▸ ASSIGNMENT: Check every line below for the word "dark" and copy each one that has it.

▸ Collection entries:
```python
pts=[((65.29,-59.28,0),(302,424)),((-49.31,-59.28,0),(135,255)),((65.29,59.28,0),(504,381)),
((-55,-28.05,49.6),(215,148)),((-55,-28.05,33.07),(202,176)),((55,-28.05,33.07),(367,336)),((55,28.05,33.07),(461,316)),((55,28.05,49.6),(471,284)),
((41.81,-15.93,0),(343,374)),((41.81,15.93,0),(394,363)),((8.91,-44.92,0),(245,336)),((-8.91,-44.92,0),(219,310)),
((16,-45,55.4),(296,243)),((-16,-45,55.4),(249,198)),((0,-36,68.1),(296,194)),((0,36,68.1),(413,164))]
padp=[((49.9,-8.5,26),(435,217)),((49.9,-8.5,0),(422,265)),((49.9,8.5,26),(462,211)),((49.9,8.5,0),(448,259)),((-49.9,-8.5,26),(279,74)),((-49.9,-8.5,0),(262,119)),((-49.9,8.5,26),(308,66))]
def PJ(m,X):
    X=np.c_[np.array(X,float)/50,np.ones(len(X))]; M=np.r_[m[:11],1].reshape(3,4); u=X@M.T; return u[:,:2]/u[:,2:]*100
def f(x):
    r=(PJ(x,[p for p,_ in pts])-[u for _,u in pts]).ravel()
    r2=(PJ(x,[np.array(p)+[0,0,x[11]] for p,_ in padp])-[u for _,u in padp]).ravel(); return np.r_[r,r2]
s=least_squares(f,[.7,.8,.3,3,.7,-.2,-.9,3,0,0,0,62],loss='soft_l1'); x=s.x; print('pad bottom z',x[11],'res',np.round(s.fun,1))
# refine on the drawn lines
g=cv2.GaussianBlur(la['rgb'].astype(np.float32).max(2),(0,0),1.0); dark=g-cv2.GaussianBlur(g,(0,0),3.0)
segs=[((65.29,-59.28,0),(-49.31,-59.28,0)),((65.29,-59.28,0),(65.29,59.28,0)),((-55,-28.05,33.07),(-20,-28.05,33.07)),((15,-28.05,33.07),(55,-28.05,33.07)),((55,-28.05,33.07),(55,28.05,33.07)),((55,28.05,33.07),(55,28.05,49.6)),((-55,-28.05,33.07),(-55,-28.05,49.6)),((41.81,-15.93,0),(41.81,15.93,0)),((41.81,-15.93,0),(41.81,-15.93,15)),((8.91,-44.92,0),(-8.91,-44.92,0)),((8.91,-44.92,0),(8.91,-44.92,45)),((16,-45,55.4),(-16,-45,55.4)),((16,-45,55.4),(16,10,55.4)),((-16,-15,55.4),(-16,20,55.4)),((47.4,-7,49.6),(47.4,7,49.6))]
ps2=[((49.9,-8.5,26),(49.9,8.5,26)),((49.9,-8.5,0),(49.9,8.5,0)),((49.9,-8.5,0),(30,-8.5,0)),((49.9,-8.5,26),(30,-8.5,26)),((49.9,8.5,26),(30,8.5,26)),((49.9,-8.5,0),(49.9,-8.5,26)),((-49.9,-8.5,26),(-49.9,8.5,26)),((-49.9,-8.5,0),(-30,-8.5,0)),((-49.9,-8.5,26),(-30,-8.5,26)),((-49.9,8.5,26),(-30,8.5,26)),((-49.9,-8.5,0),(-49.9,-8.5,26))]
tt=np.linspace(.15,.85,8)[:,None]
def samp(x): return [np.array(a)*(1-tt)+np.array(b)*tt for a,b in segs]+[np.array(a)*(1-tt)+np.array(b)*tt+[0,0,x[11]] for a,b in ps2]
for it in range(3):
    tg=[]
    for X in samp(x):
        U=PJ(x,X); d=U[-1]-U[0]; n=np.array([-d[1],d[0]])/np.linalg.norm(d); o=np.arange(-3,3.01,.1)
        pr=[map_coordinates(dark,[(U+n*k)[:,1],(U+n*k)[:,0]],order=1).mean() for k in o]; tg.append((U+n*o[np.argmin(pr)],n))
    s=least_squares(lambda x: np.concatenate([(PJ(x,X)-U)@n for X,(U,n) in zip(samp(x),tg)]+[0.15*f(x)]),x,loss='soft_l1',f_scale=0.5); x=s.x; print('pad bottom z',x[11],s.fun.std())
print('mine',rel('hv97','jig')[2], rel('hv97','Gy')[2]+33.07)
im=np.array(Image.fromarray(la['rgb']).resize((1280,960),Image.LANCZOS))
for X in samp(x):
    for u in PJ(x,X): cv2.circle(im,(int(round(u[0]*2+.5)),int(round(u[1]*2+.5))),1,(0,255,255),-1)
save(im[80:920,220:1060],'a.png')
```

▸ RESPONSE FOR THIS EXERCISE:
g=cv2.GaussianBlur(la['rgb'].astype(np.float32).max(2),(0,0),1.0); dark=g-cv2.GaussianBlur(g,(0,0),3.0)
        pr=[map_coordinates(dark,[(U+n*k)[:,1],(U+n*k)[:,0]],order=1).mean() for k in o]; tg.append((U+n*o[np.argmin(pr)],n))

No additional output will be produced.